Foley explained that this book has not only fulfilled his childhood dream of publishing but also fulfilled a slight void in fiction with the representation he has always wanted to see, emphasizing the importance of mainstream queer stories.

“I hope that some people can connect with it in a way that we see other readers have connected with queer books over the years," Foley said. "Queer fiction is something that is needed and helps people come out and … feel comfortable and validated.”

He wanted a story that could represent not only him but a whole community to feel seen and heard, even in a fictitious world.

At the moment, Foley is still paying the bills with his journalistic endeavors from 9 to 5, but he has also always enjoyed this work. He believes the connection between journalism and fiction drew him in towards writing the novel.

“I do see both journalism and fiction … as both educating readers, teaching readers something new, and giving truth to a story," Foley said. "Journalism is facts-based obviously. It takes knowledge on the topic and research, but so … does writing authentic stories about places and people. You can always learn something from both.”

Foley has now branched out into readings and meet-the-author events in Michigan, already having done a reading in Lansing and another one planned at Hooked right in the town of his alma mater. Foley said that it's good to come back to somewhere familiar to explore his novel with others. He wants to bring in audiences that understand his hometown and home state, as well as others who want to learn more about Detroit.

“Detroit is a place with such a negative reputation," Foley said. "It’s very misunderstood. I’m hoping an audience that wants to learn more about … Detroit as a whole will be the ones that find it. There’s so much about Detroit written by people not from Detroit, so me being from Detroit, I want to show what I know about this.”

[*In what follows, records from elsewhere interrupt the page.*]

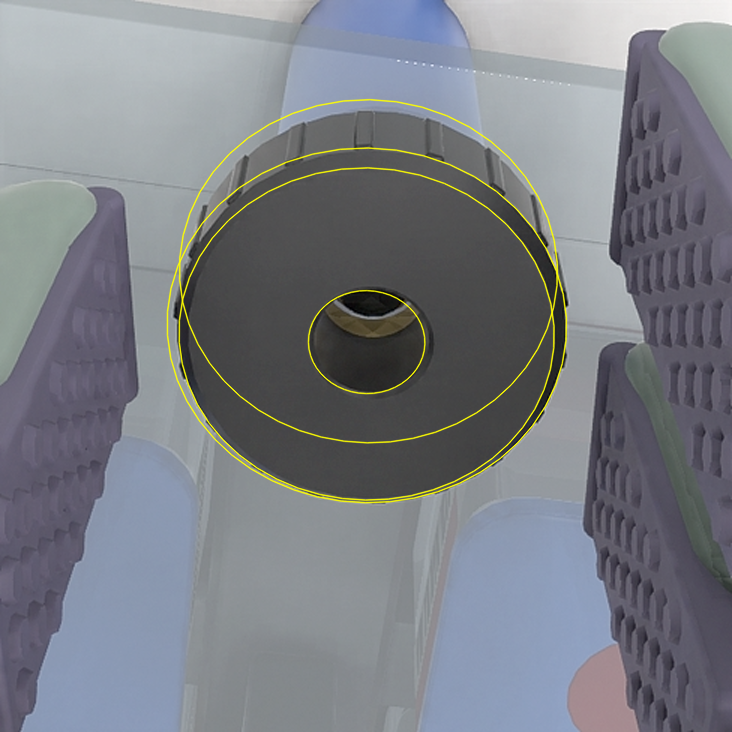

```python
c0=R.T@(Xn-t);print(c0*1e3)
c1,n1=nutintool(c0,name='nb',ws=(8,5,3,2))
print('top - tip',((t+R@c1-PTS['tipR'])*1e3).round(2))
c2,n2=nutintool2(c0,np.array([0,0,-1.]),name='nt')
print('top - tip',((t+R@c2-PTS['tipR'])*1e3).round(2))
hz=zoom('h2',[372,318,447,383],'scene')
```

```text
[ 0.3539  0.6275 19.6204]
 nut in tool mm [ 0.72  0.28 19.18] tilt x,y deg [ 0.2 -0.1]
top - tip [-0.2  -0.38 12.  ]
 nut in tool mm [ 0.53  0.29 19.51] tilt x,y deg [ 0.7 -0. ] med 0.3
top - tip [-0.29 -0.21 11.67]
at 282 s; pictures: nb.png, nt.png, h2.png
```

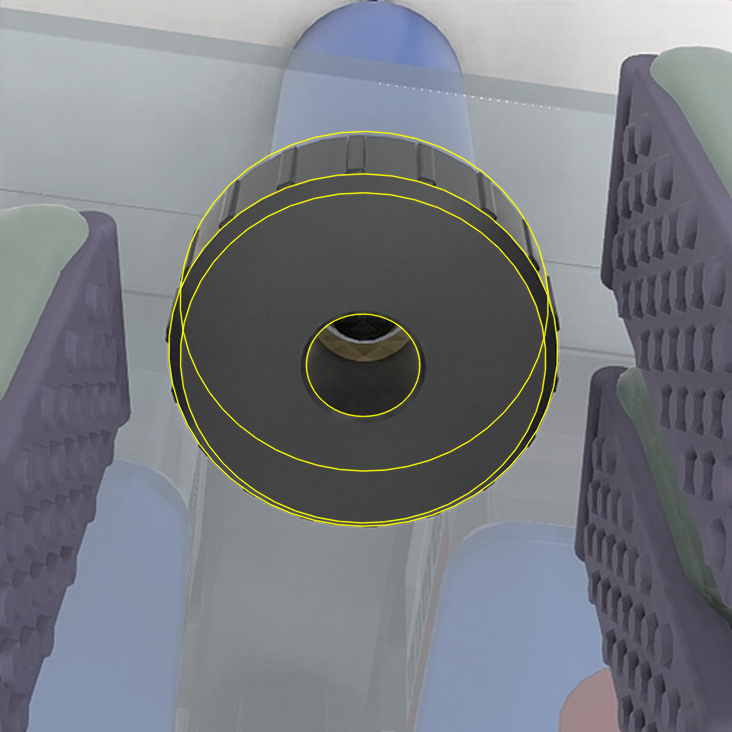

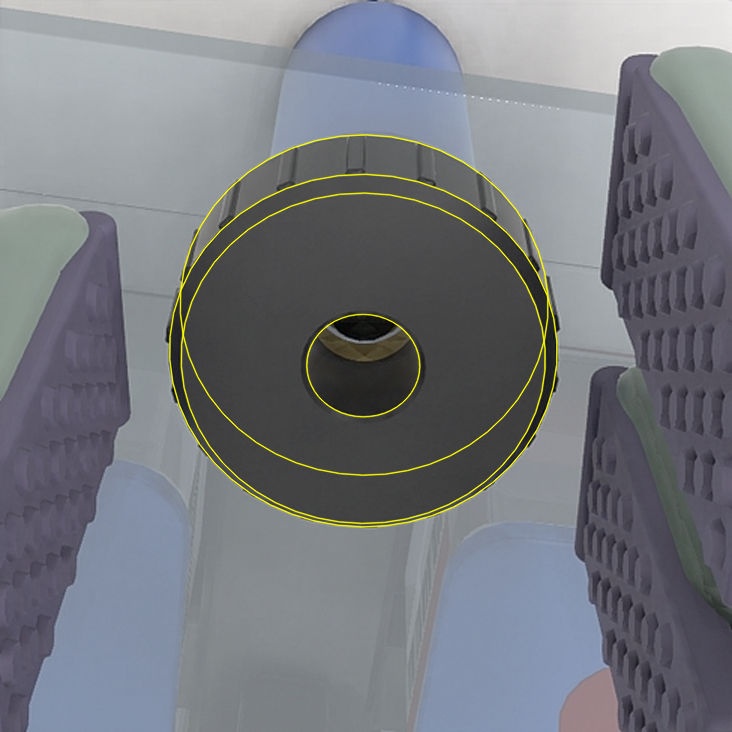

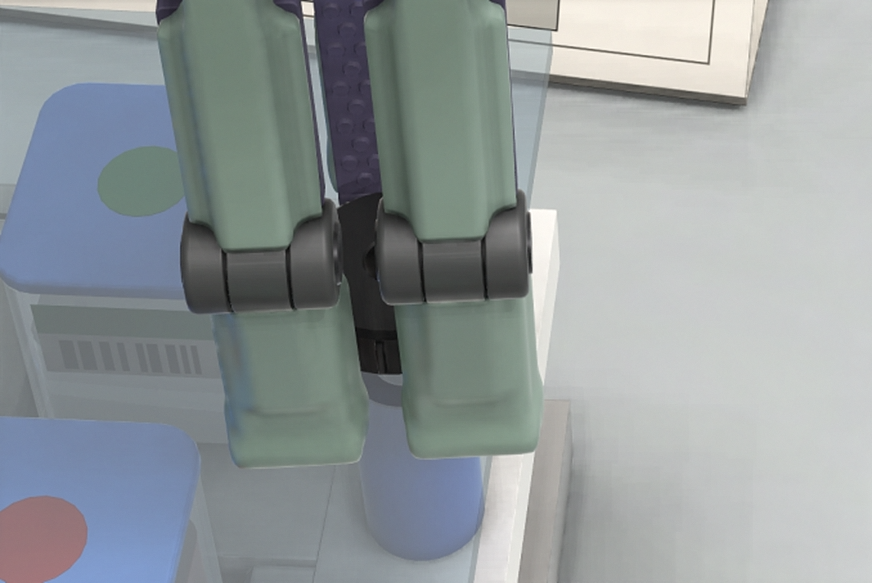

Foley said that there are not many books from the Midwest perspective, even with the vast majority of readers in the nation being from these places. Foley explained that with these unique and personal perspectives from a place that's not touched on heavily in literature, "Boys Come First" shows another reality of authentic lives and stories to an audience that may not be familiar.

“People from Michigan and people from Detroit are everywhere, but you don’t always read our stories," Foley said. "People who are either nostalgic from something about their hometown or their home state … they should read the book because it talks joyfully and … honestly about Detroit and Michigan.”